Hall v. Babcock & Wilcox Co.

69 F. Supp. 2d 716, 1999 WL 1021447, 1999 U.S. Dist. LEXIS 11559
CourtDistrict Court, W.D. Pennsylvania
DecidedJune 29, 1999
DocketCiv.A. 94-951
StatusPublished
Cited by3 cases

This text of 69 F. Supp. 2d 716 (Hall v. Babcock & Wilcox Co.) is published on Counsel Stack Legal Research, covering District Court, W.D. Pennsylvania primary law. Counsel Stack provides free access to over 12 million legal documents including statutes, case law, regulations, and constitutions.

Bluebook
Hall v. Babcock & Wilcox Co., 69 F. Supp. 2d 716, 1999 WL 1021447, 1999 U.S. Dist. LEXIS 11559 (W.D. Pa. 1999).

Opinion

*719 OPINION and ORDER OF COURT

AMBROSE, District Judge.

Plaintiffs instituted this “public liability-action” against Defendants claiming that radiation released from Defendants’ nuclear fuel fabrication facility in Apollo caused them to develop cancer. After a jury trial, a verdict was entered in favor of all Plaintiffs and against both Defendants.

Pending is Defendants’ Motion for Judgment as a Matter of Law, or in the Alternative, for a New Trial (Docket No. 355). After careful consideration of the parties’ submissions and the record, the Motion for Judgment as a Matter of Law is denied and the Alternative Motion for a New Trial is granted for the following reasons.

A. Motion for Judgment as a Matter of Law.

(1) Evidence of violation of 10 C.F.R. § 20.106.

Turning first to Defendants’ Motion for Judgment as a Matter of Law, Defendants argue that they are entitled to judgment as a matter of law because Plaintiffs produced no admissible evidence that the concentrations of uranium in the air violated 10 C.F.R. § 20.106.

Prior to trial, Defendants filed a Motion for Summary Judgment concerning this very issue. They argued that Plaintiffs had produced no evidence pre-trial that releases from the Apollo facility violated § 20.106 at the boundary of the restricted area and that, therefore, Plaintiffs would be unable to prove a violation of the federal standard of care, i.e., the limits imposed by § 20.106. In the Opinion denying Defendants’ Motion for Summary Judgment, the Magistrate Judge (whose Opinion I adopted) pointed to internal documents from Defendants’ files which created a genuine issue of material fact as to whether § 20.106 had been violated. At trial, these same documents and others were introduced, as well as other evidence, from which a jury could find a violation of the applicable standard of care.

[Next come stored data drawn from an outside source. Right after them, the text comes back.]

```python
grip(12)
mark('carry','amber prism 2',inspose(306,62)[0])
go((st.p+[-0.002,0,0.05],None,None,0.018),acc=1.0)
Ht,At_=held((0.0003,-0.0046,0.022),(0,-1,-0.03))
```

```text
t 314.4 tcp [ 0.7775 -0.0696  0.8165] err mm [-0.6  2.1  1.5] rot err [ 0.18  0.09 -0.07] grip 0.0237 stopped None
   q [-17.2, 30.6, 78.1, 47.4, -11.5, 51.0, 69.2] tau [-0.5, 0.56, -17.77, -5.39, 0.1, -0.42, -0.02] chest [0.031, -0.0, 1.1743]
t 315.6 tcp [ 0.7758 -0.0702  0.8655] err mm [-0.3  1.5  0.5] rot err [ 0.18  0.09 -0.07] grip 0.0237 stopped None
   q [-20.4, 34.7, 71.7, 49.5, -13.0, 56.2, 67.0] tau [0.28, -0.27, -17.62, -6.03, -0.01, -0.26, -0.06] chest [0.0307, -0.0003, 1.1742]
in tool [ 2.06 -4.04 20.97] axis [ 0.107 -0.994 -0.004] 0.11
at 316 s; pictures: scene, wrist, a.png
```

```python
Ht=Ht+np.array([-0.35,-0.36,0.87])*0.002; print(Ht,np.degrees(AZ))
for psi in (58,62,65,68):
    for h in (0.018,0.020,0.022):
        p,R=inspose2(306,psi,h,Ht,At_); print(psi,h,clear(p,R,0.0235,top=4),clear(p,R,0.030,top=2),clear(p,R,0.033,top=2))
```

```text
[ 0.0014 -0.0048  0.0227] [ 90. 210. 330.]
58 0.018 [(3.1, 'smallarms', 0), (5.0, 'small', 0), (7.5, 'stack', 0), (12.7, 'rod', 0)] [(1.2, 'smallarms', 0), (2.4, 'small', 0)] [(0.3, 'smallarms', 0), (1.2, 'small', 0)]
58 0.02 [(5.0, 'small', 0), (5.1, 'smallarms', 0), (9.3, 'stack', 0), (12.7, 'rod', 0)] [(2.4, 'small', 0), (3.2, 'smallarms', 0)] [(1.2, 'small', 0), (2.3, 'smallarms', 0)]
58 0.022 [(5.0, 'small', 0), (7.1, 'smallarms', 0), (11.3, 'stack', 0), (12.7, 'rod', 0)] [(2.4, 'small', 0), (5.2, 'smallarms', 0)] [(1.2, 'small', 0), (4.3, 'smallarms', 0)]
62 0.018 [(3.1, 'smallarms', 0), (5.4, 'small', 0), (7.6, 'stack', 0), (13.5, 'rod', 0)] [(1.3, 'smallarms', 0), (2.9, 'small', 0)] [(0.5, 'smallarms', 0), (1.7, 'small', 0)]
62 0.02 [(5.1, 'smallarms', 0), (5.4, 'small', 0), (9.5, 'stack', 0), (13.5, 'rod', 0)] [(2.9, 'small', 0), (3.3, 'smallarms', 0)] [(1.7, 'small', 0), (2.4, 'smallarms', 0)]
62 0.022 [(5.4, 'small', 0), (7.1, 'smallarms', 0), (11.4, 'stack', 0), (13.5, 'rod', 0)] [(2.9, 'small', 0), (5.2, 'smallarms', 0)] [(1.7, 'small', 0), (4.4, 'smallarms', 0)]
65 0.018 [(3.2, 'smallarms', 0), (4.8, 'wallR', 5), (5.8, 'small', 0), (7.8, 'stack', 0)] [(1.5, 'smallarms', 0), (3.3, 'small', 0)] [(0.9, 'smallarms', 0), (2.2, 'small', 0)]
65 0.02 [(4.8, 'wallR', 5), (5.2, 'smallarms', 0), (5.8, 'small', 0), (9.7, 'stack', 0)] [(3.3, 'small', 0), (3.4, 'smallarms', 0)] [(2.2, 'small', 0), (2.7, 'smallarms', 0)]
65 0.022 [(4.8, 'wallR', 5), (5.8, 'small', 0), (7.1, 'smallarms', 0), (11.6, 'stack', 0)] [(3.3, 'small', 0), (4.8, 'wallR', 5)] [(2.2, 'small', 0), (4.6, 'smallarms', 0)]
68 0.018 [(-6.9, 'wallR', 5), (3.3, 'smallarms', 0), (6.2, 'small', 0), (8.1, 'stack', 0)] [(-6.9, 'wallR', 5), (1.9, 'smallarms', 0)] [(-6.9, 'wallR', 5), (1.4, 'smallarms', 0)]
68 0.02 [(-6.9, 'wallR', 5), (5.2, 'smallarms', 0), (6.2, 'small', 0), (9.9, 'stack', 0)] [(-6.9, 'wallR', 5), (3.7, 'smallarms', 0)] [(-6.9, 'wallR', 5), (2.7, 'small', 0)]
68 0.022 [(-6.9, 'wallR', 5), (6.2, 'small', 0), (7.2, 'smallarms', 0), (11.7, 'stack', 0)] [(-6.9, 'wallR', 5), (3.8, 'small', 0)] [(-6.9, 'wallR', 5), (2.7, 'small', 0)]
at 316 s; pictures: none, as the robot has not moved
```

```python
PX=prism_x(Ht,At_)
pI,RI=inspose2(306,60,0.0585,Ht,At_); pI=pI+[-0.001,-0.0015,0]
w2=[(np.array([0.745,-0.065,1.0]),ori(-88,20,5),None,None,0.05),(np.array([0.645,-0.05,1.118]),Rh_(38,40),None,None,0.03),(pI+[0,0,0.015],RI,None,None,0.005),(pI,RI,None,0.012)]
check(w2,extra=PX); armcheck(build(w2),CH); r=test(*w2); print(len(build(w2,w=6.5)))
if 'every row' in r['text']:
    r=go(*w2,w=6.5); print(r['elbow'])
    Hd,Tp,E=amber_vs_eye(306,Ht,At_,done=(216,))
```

10 C.F.R. § 20.106 provides as follows:

a) Licensees “shall not possess, use, or transfer licensed material so as to release to an unrestricted area radioactive material in concentrations which exceed the limits specified in appendix B, Table II of this part, except as authorized pursuant to § 20.302 or paragraph (b) of this section. For purposes of this section concentrations may be averaged over a period of not greater than one year.”
b) An application for a license amendment may include proposed limits higher than those specified in paragraph (a) of this section. The Commission will approve the proposed limits if the applicant demonstrates:
1) That the applicant has made a reasonable effort to minimize the radioactivity contained in effluents to unrestricted, areas; and
2) That it is not likely that radioactive material discharged in the effluent would result in the exposure of an individual to concentrations of radioactive material in air or water exceeding the limits specified in Appendix “B,” Table II of this part.
c) An application for higher limits pursuant to paragraph (b) of this section shall include information demonstrating that the applicant has made a reasonable effort to minimize the radioactivity discharged in effluents to unrestricted areas ...
d) For the purposes of this section the concentration limits in Appendix “B,” Table II of this part shall apply at the boundary of the restricted area. The concentration of radioactive material discharged through a stack, pipe or similar conduit may be determined with respect to the point where the material leaves the conduit. If the conduit discharges within the restricted area, the concentration at the boundary area may be determined by applying the appropriate factors for dilution, dispersion, or decay between the point of discharge and the boundary.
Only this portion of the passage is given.